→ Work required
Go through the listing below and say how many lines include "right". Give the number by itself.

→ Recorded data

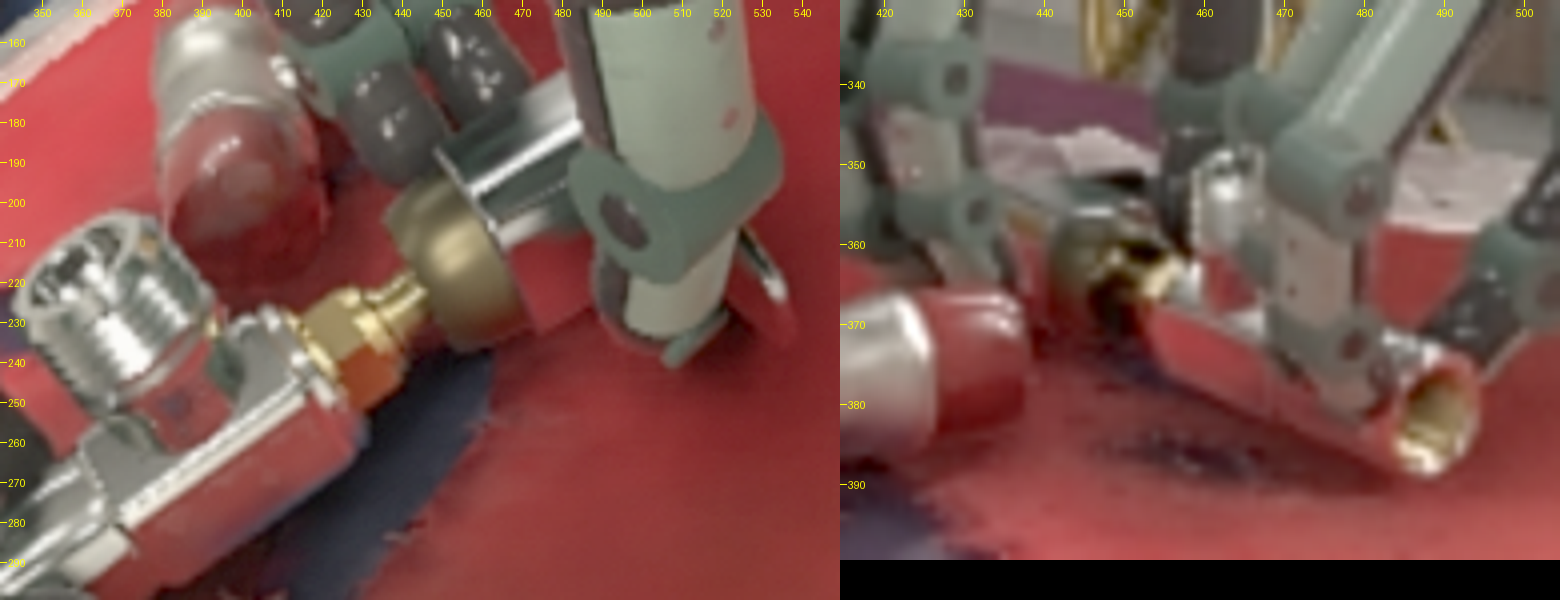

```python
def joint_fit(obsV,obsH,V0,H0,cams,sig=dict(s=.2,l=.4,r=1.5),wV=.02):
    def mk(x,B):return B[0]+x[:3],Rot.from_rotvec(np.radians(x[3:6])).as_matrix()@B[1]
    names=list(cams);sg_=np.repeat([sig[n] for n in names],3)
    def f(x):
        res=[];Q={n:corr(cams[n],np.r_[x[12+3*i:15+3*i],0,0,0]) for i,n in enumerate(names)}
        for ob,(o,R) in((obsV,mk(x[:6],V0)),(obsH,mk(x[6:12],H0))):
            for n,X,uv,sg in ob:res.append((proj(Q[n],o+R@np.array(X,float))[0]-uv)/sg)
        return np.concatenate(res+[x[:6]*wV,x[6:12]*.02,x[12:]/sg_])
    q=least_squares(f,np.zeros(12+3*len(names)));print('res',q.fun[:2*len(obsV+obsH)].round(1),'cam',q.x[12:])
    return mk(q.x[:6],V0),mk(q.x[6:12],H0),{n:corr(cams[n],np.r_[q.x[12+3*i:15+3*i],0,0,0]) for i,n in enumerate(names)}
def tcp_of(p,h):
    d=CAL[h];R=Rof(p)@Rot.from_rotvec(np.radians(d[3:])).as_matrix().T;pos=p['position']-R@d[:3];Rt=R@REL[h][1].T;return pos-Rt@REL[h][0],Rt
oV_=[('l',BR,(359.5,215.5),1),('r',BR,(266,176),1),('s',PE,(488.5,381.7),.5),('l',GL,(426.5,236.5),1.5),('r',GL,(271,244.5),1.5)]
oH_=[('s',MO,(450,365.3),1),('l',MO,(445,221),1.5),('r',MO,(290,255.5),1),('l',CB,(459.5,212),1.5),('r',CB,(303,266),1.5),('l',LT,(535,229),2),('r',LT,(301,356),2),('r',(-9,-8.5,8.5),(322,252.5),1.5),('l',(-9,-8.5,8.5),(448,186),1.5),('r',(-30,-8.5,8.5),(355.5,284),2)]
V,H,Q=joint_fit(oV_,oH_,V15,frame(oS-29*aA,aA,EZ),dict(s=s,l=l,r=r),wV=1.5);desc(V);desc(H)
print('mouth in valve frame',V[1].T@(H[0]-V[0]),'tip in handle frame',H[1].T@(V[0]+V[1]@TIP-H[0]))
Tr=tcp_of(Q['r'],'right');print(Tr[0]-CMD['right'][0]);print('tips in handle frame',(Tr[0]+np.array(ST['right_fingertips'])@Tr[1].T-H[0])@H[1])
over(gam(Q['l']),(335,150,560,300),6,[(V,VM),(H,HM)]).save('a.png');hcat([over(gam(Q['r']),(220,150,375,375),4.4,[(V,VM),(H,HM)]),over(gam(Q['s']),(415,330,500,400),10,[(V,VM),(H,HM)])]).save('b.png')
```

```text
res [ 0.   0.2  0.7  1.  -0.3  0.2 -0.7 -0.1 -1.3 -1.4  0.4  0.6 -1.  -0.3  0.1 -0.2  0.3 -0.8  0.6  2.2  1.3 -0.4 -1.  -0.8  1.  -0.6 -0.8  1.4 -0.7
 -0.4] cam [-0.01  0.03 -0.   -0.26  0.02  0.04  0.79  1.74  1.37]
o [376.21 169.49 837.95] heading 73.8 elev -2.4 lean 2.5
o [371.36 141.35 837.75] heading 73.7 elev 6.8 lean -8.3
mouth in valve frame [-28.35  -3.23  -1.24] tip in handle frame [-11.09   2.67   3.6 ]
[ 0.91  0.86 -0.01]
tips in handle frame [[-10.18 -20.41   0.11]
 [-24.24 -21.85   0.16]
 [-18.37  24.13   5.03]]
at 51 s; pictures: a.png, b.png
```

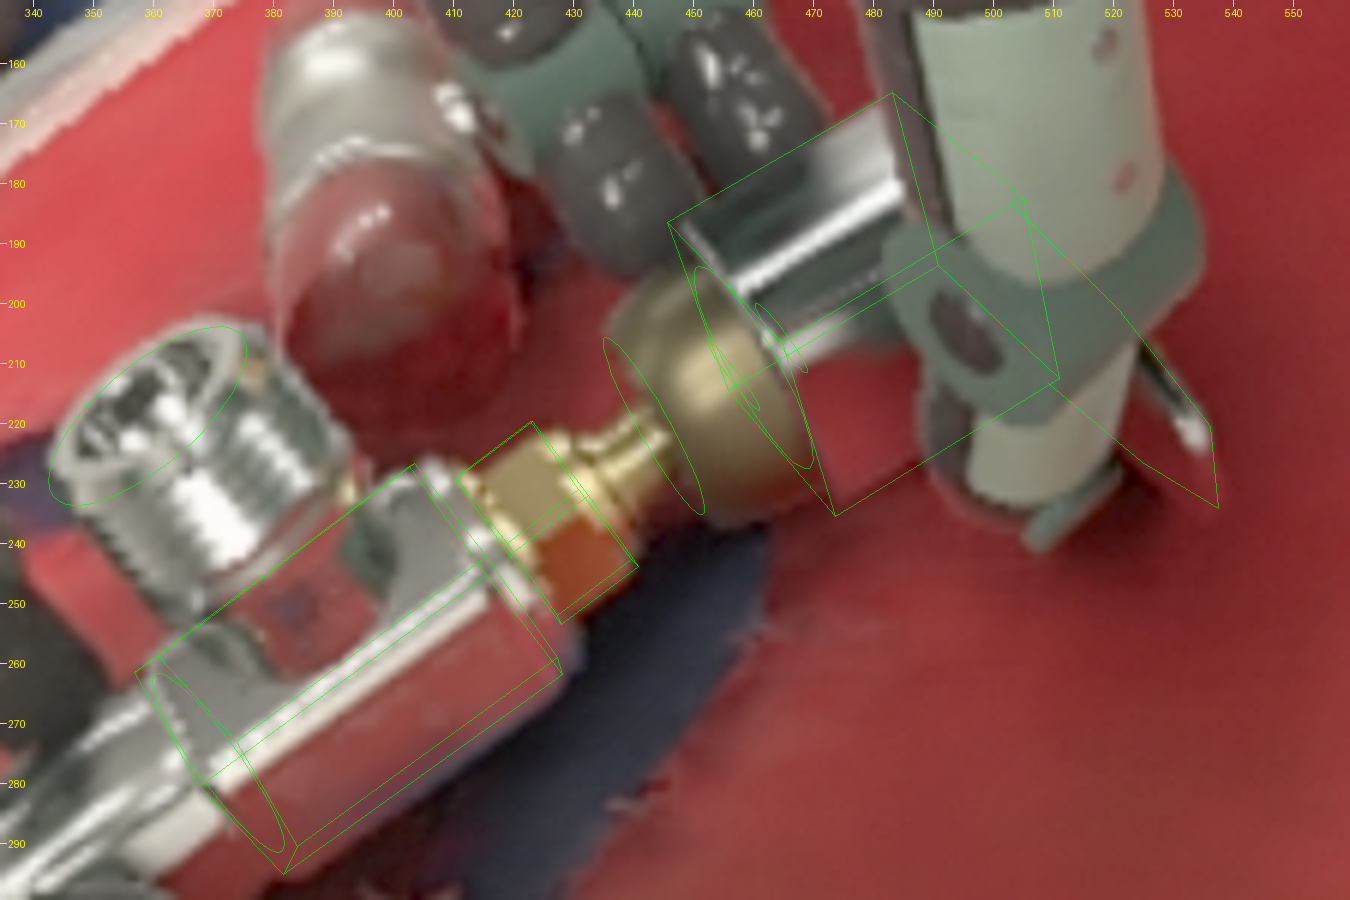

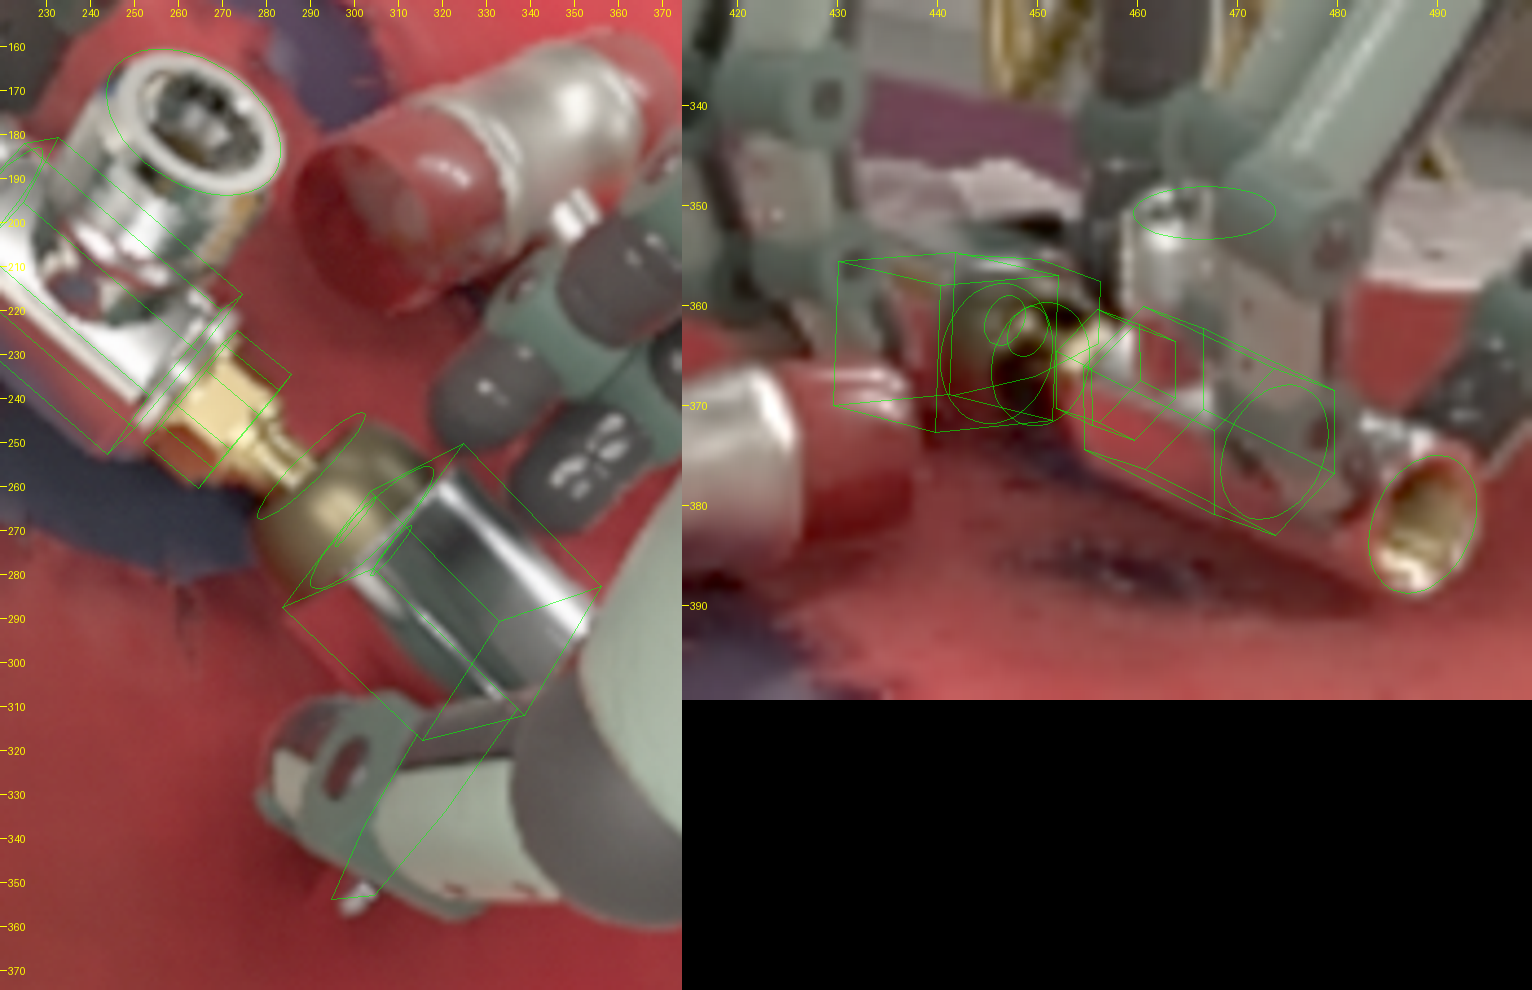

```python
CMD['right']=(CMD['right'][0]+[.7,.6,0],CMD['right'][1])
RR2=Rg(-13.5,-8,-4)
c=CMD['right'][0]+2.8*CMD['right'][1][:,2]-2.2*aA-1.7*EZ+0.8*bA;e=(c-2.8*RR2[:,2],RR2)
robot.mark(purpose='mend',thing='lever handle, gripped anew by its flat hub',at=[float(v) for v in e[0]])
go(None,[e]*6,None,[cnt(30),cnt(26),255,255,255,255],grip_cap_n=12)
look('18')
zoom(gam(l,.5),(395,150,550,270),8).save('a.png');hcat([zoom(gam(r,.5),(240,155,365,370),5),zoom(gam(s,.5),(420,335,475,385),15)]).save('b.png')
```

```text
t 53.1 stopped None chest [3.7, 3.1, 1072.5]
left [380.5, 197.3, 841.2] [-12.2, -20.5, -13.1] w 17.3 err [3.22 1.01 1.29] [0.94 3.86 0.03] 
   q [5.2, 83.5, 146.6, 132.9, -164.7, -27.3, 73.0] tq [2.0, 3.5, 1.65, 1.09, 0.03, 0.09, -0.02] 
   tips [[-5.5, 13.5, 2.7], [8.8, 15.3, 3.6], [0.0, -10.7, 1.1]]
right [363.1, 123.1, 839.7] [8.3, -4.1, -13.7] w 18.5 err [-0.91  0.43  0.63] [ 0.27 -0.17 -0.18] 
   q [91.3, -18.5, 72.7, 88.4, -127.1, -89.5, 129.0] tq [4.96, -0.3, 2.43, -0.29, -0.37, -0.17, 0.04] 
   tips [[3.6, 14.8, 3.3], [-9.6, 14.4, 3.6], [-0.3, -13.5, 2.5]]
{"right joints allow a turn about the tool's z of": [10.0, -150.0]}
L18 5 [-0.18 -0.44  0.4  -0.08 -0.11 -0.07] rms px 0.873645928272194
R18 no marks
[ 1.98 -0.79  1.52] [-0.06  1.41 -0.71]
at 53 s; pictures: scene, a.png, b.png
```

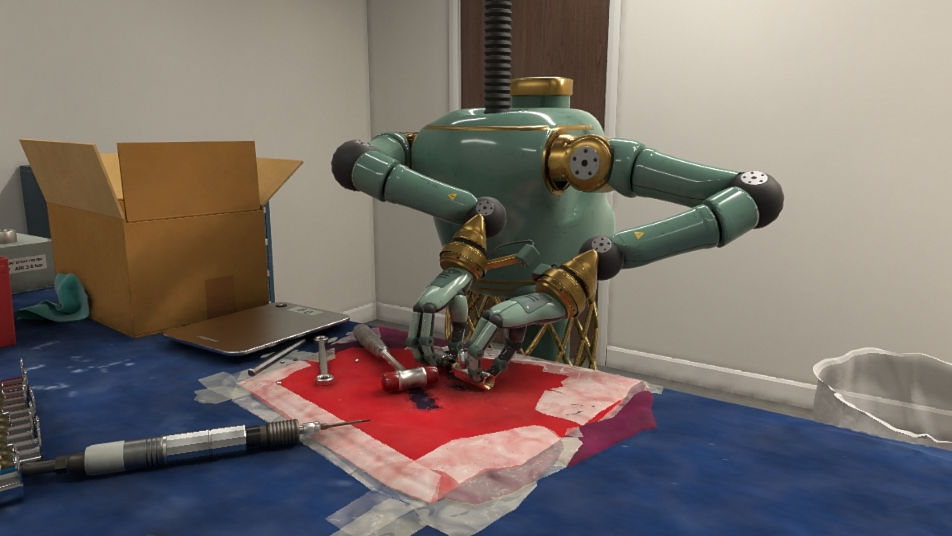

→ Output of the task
5